Il n’est donc pas surprenant que le récent vote à Copenhague du Comité international olympique (CIO), qui visait à désigner la ville d´accueil des Jeux de 2016, ait été interprété par la presse mondiale sous l’angle de la géopolitique. En réalité, du fait que les chefs de gouvernement ont aujourd’hui pris le parti de jouer directement aux lobbyistes pour les villes candidates, la presse mondiale accorde une attention croissante à ces décisions quadriennales du CIO. Etant donné la présence des dirigeants brésilien, espagnol et japonais à la réunion de Copenhague, Barack Obama ne pouvait clairement pas faire autre chose que se pointer pour plaider la candidature de Chicago.

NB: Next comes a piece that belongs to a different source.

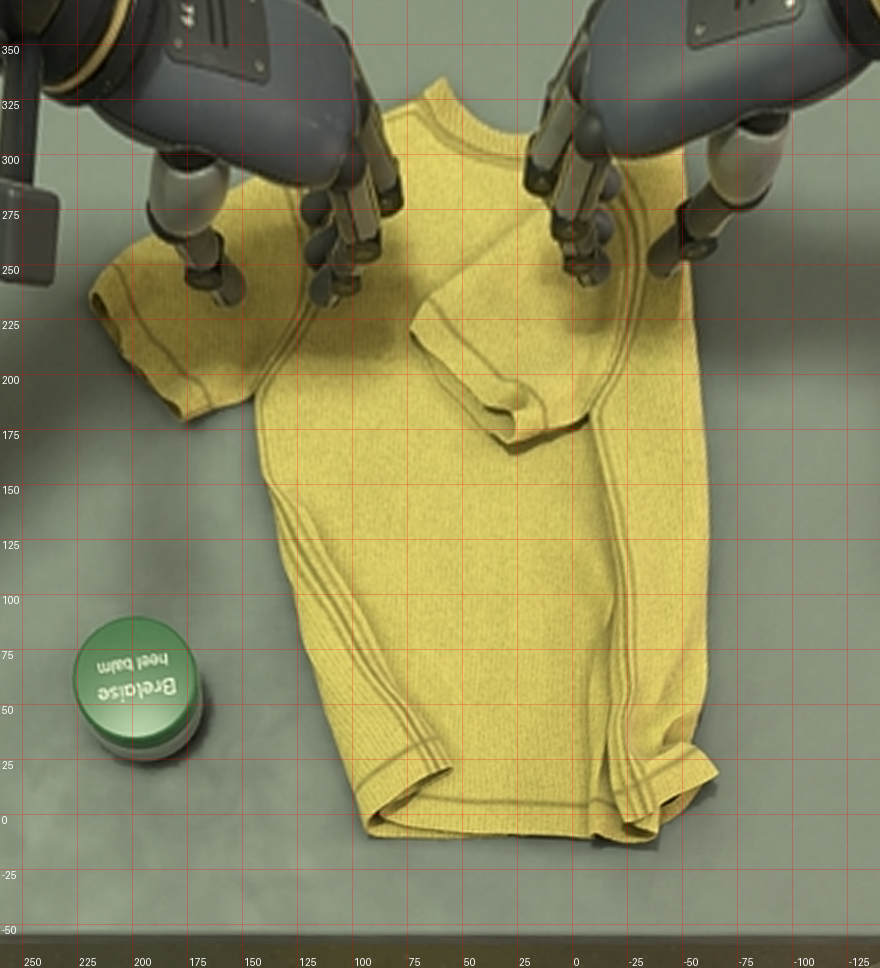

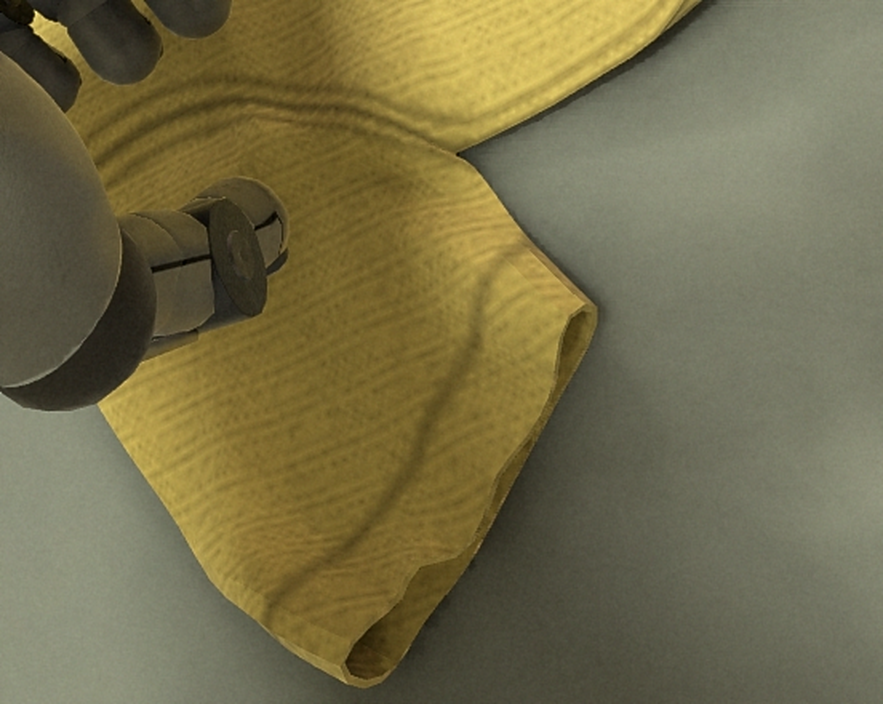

Les bookmakers qui parient sur les résultats de ce type de compétition avaient donné à Chicago de fortes chances de l´emporter, en premier lieu parce que Obama avait annoncé qu’il viendrait en personne. Au premier tour de ce vote à bulletin secret, les résultats se sont répartis entre les quatre villes en lice. Mais aux Etat-Unis, pour la presse, pour les dirigeants sportifs comme pour les hommes politiques, ce fut un choc : Chicago n’arriva pas en première mais en quatrième position, éliminée dès le premier tour.

Au troisième tour, Rio remporta la victoire avec deux tiers des voix, ce qui représente une marge exceptionnellement importante. Il n’est pas difficile de discerner pour quelles raisons. S’il ne fait aucun doute que Rio est une ville agréable, les membres du CIO ont moins voté pour elle que pour le Brésil. Les trois autres candidatures étaient toutes issues du Nord : les Etats-Unis, l’Espagne et le Japon. Le Brésil représentait le Sud.

Le président Lula avait eu pour principal argument de campagne le fait que l’Amérique du Sud restait le seul continent à n’avoir jamais accueilli de Jeux olympiques d’hiver. C’est vrai, mais je pense que Fidel Castro a vu plus juste quand il a décrit avec jubilation ce vote comme le « triomphe du Tiers-Monde ».

Et pas non plus n’importe quel pays du Tiers-Monde : on parle du Brésil, l’un des géants du Sud en pleine ascension. Lula lui-même a déclaré qu´avec ce vote « [le Brésil] est passé du statut de pays de seconde classe à celui de pays de première classe et aujourd’hui nous avons commencé à recevoir le respect que nous méritons ».

« Le respect que nous méritons », et que nous n’avons pas reçu par le passé : le Brésil a exulté et cette joie a été partagée par le reste du Tiers-Monde.

Est-ce une rebuffade pour Obama ? Bien entendu que c’en est une, pas pour lui personnellement mais pour les Etats-Unis. Aussi populaire soit-il dans le monde, et il l’est bel et bien, Obama reste le président des Etats-Unis. Ce vote a clairement constitué un affront géopolitique. Ce n’est pas comme si Obama aurait pu mieux faire. Et s’il n’y était pas du tout allé, l’opinion publique américaine aurait toujours pu mettre cet échec sur le compte de son absence.

Perdre le vote de désignation de la ville qui accueillera les J.O. n’est pas aussi grave que de voir ses bases en Afghanistan envahies par les talibans mais cela participe du même schéma d´ensemble.

Maintenant qu’Obama a reçu le Prix Nobel de Paix, la diplomatie américaine va-t-elle être mieux accueillie ? Momentanément peut-être. Mais la situation sous-jacente reste la même. En réalité, cela va rendre à certains égards la position d’Obama plus difficile, parce qu’il sera désormais jaugé à l’aune d’un critère plus exigeant encore.